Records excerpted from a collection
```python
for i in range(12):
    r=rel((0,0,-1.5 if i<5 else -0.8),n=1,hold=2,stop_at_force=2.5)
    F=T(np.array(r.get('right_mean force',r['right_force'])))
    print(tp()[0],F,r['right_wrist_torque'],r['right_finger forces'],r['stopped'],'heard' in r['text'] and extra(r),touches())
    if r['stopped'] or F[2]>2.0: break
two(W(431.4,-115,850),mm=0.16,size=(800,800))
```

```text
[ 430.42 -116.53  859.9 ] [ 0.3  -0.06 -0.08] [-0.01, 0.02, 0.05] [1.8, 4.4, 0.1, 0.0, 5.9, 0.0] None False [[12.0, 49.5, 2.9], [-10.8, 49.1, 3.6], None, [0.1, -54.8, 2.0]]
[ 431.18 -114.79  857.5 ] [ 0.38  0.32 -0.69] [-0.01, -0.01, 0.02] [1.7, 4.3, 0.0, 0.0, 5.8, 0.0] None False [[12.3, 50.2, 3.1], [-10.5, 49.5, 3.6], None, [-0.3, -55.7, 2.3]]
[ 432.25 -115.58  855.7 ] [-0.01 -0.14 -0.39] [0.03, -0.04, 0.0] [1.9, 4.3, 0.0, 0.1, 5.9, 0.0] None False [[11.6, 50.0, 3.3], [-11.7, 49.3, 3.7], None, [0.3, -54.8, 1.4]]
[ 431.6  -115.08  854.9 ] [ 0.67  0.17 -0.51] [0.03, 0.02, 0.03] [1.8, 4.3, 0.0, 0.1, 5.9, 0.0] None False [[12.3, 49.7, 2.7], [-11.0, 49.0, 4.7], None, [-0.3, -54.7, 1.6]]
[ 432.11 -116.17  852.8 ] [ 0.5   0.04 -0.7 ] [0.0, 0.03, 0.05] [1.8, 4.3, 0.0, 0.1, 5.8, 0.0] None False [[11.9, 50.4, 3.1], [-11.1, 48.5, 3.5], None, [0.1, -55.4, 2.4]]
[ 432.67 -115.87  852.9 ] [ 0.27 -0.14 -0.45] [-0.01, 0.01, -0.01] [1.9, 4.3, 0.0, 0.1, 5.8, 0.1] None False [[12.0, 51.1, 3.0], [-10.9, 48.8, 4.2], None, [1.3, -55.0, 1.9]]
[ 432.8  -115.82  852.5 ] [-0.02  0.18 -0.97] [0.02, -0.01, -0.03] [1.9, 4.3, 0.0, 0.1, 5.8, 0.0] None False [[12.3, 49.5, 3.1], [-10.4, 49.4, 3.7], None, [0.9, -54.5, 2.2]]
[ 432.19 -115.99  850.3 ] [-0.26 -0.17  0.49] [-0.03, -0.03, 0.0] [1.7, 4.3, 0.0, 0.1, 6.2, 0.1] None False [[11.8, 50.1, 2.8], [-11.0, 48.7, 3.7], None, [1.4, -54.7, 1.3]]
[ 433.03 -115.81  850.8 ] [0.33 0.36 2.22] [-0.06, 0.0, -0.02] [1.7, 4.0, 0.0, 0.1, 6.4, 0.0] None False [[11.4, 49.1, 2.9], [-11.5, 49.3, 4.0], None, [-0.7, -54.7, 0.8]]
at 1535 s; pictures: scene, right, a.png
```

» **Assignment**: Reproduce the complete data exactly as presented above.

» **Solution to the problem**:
```python
for i in range(12):
    r=rel((0,0,-1.5 if i<5 else -0.8),n=1,hold=2,stop_at_force=2.5)
    F=T(np.array(r.get('right_mean force',r['right_force'])))
    print(tp()[0],F,r['right_wrist_torque'],r['right_finger forces'],r['stopped'],'heard' in r['text'] and extra(r),touches())
    if r['stopped'] or F[2]>2.0: break
two(W(431.4,-115,850),mm=0.16,size=(800,800))
```

```text
[ 430.42 -116.53  859.9 ] [ 0.3  -0.06 -0.08] [-0.01, 0.02, 0.05] [1.8, 4.4, 0.1, 0.0, 5.9, 0.0] None False [[12.0, 49.5, 2.9], [-10.8, 49.1, 3.6], None, [0.1, -54.8, 2.0]]
[ 431.18 -114.79  857.5 ] [ 0.38  0.32 -0.69] [-0.01, -0.01, 0.02] [1.7, 4.3, 0.0, 0.0, 5.8, 0.0] None False [[12.3, 50.2, 3.1], [-10.5, 49.5, 3.6], None, [-0.3, -55.7, 2.3]]
[ 432.25 -115.58  855.7 ] [-0.01 -0.14 -0.39] [0.03, -0.04, 0.0] [1.9, 4.3, 0.0, 0.1, 5.9, 0.0] None False [[11.6, 50.0, 3.3], [-11.7, 49.3, 3.7], None, [0.3, -54.8, 1.4]]
[ 431.6  -115.08  854.9 ] [ 0.67  0.17 -0.51] [0.03, 0.02, 0.03] [1.8, 4.3, 0.0, 0.1, 5.9, 0.0] None False [[12.3, 49.7, 2.7], [-11.0, 49.0, 4.7], None, [-0.3, -54.7, 1.6]]
[ 432.11 -116.17  852.8 ] [ 0.5   0.04 -0.7 ] [0.0, 0.03, 0.05] [1.8, 4.3, 0.0, 0.1, 5.8, 0.0] None False [[11.9, 50.4, 3.1], [-11.1, 48.5, 3.5], None, [0.1, -55.4, 2.4]]
[ 432.67 -115.87  852.9 ] [ 0.27 -0.14 -0.45] [-0.01, 0.01, -0.01] [1.9, 4.3, 0.0, 0.1, 5.8, 0.1] None False [[12.0, 51.1, 3.0], [-10.9, 48.8, 4.2], None, [1.3, -55.0, 1.9]]
[ 432.8  -115.82  852.5 ] [-0.02  0.18 -0.97] [0.02, -0.01, -0.03] [1.9, 4.3, 0.0, 0.1, 5.8, 0.0] None False [[12.3, 49.5, 3.1], [-10.4, 49.4, 3.7], None, [0.9, -54.5, 2.2]]
[ 432.19 -115.99  850.3 ] [-0.26 -0.17  0.49] [-0.03, -0.03, 0.0] [1.7, 4.3, 0.0, 0.1, 6.2, 0.1] None False [[11.8, 50.1, 2.8], [-11.0, 48.7, 3.7], None, [1.4, -54.7, 1.3]]
[ 433.03 -115.81  850.8 ] [0.33 0.36 2.22] [-0.06, 0.0, -0.02] [1.7, 4.0, 0.0, 0.1, 6.4, 0.0] None False [[11.4, 49.1, 2.9], [-11.5, 49.3, 4.0], None, [-0.7, -54.7, 0.8]]
at 1535 s; pictures: scene, right, a.png
```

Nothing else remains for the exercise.